There have been various challenges to the integration of SDOH data collection and social needs–related interventions into COG’s treatment protocols due to concerns related to budget restrictions and potential infrastructure burden on sites for data collection. However, ASCO notes that recent pediatric cooperative group studies show that SDOH data collection in this context can be feasible and successful. In addition, COG’s Diversity and Health Disparities Committee produced a research blueprint reaching the same conclusion, recommending the routine collection of SDOH data on treatment trials, to help increase access to trials, improve trial diversity, and reduce disparities in outcomes for diverse pediatric cancer populations.

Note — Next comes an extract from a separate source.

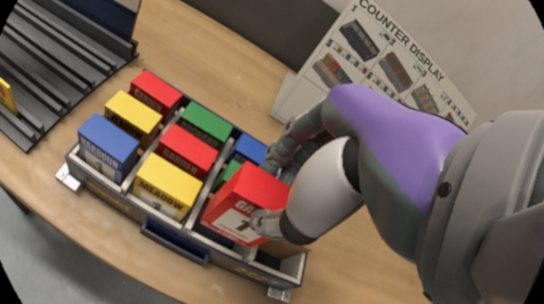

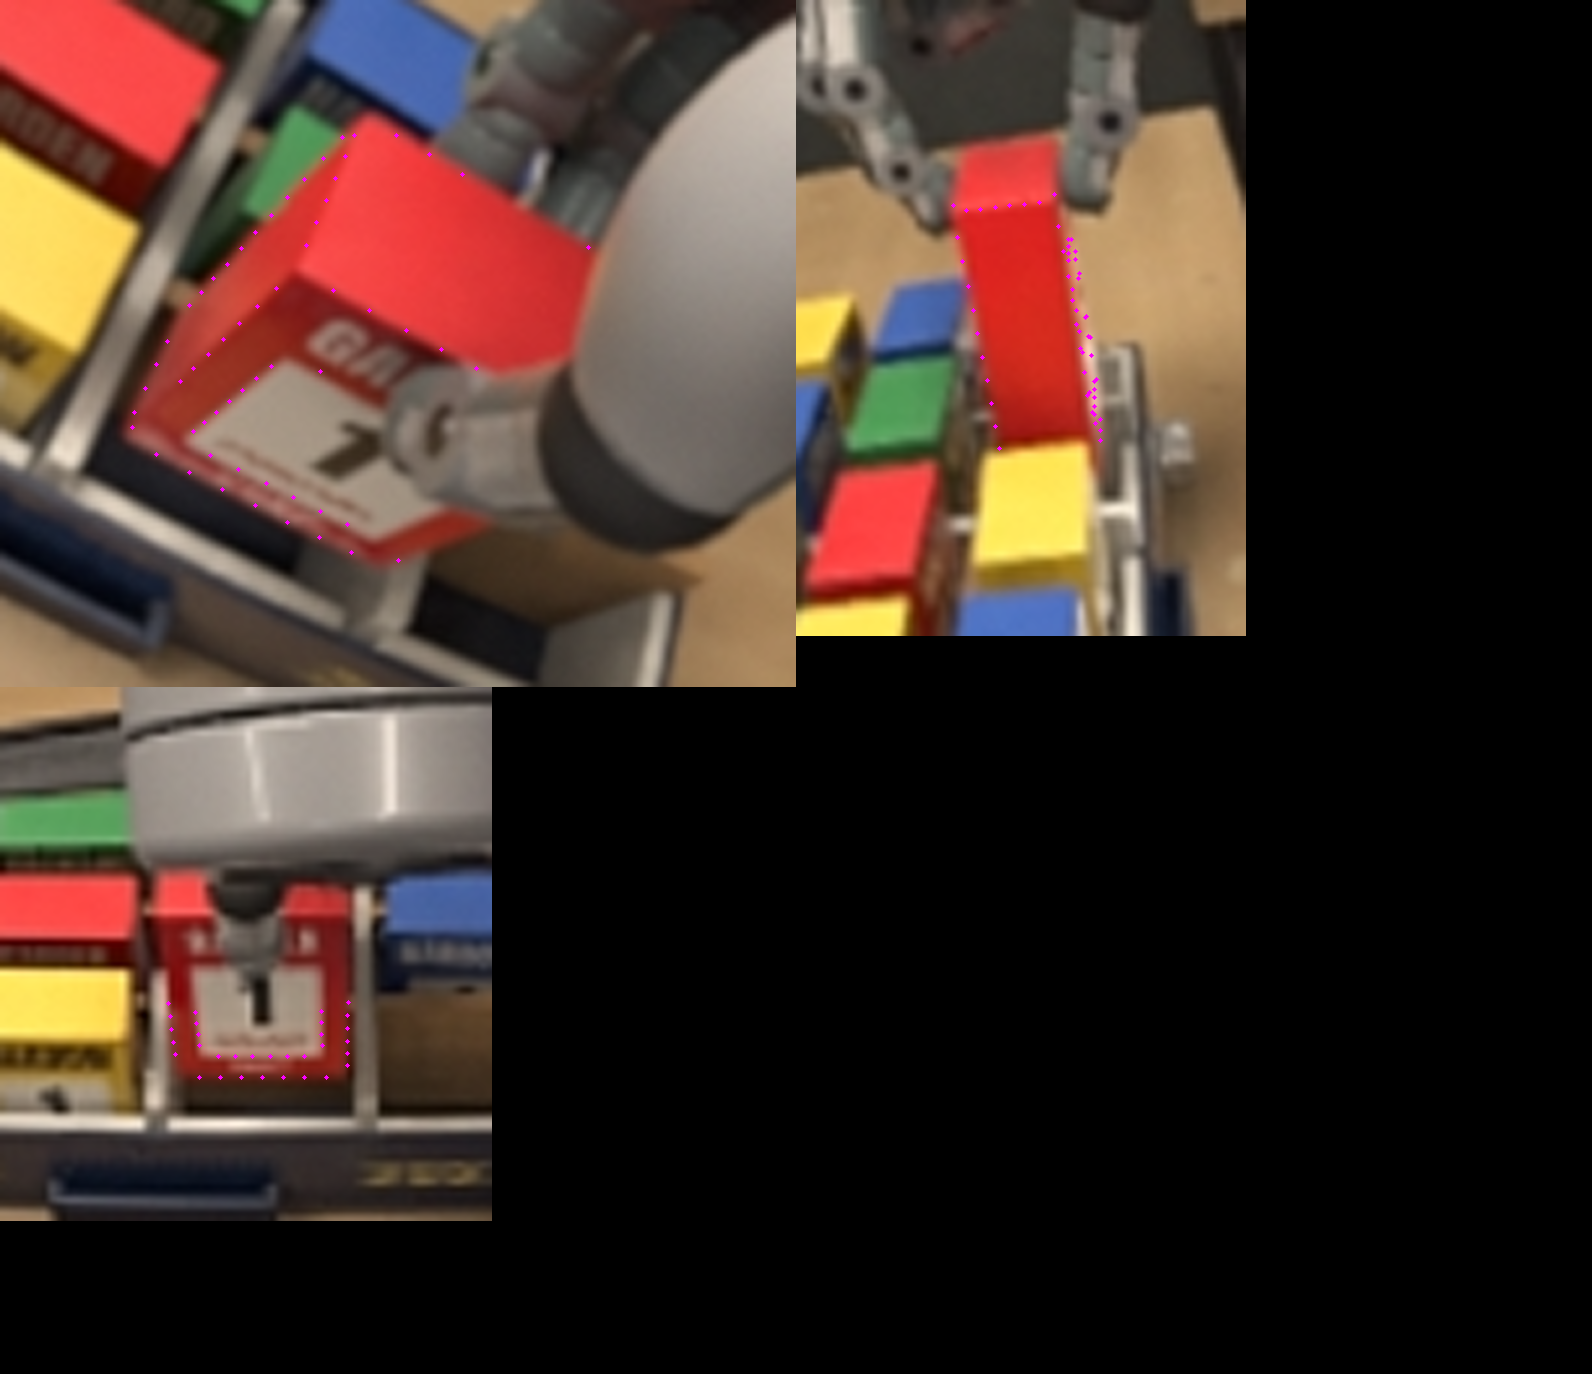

ASCO released a policy statement on SDOH and cancer care earlier this year, which stated that interventions on social needs will require both data collection and a research pipeline to properly evaluate intervention efficacy. As the pediatric patient population is smaller than the adult population, and it tends to be treated more often on clinical trials, ASCO notes that integrating SDOH data collection and intervention onto treatment trials will be critical to moving SDOH interventions forward.

To streamline pediatric data collection and social needs interventions within the NTCN, COG, and Cancer Therapy Evaluation Program (CTEP), ASCO recommends the following:

  • Embedded SDOH data collection on pediatric clinical trials should be prioritized and funded both federally and privately; failure to support such data collection in treatment trials should require scientific rationale.
  • The inclusion of optional, embedded social needs or health equity interventions in COG research protocols should be prioritized and funded, because the development and evaluation of these interventions can improve cancer-specific and long-term survivorship outcomes.